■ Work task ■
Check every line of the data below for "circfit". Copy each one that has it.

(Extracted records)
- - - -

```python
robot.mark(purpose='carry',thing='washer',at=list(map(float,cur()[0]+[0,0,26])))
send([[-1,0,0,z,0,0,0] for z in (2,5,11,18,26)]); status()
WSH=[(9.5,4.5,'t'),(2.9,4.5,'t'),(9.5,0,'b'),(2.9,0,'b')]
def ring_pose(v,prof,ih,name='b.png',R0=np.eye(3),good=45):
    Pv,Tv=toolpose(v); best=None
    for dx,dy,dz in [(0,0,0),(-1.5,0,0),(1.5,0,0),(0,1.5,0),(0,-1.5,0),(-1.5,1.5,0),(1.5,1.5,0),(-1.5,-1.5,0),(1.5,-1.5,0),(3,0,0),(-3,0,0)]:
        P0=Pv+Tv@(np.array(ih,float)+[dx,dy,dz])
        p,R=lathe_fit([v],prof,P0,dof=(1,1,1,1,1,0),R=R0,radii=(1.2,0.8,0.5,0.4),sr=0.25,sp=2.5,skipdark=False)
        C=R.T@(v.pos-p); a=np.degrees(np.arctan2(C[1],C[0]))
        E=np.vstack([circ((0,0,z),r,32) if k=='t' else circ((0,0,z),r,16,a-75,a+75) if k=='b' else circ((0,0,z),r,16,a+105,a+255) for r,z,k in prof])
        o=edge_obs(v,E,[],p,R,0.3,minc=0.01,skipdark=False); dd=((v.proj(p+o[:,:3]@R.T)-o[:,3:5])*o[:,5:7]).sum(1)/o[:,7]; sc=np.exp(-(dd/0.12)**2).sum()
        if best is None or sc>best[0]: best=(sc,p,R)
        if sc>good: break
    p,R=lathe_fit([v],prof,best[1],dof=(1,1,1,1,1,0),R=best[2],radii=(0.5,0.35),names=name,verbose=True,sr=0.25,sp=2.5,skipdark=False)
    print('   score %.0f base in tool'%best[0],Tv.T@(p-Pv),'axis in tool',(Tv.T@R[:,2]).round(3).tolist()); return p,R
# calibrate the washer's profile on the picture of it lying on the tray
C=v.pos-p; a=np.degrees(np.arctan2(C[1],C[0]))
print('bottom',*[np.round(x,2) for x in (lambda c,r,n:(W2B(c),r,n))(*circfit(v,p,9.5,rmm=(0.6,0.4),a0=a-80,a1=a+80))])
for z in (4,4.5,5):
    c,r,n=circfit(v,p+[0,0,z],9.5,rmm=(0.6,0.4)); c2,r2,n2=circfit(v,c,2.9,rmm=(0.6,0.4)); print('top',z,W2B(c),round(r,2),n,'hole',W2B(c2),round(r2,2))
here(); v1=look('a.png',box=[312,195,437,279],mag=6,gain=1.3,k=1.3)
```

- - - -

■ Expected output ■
print('bottom',*[np.round(x,2) for x in (lambda c,r,n:(W2B(c),r,n))(*circfit(v,p,9.5,rmm=(0.6,0.4),a0=a-80,a1=a+80))])
    c,r,n=circfit(v,p+[0,0,z],9.5,rmm=(0.6,0.4)); c2,r2,n2=circfit(v,c,2.9,rmm=(0.6,0.4)); print('top',z,W2B(c),round(r,2),n,'hole',W2B(c2),round(r2,2))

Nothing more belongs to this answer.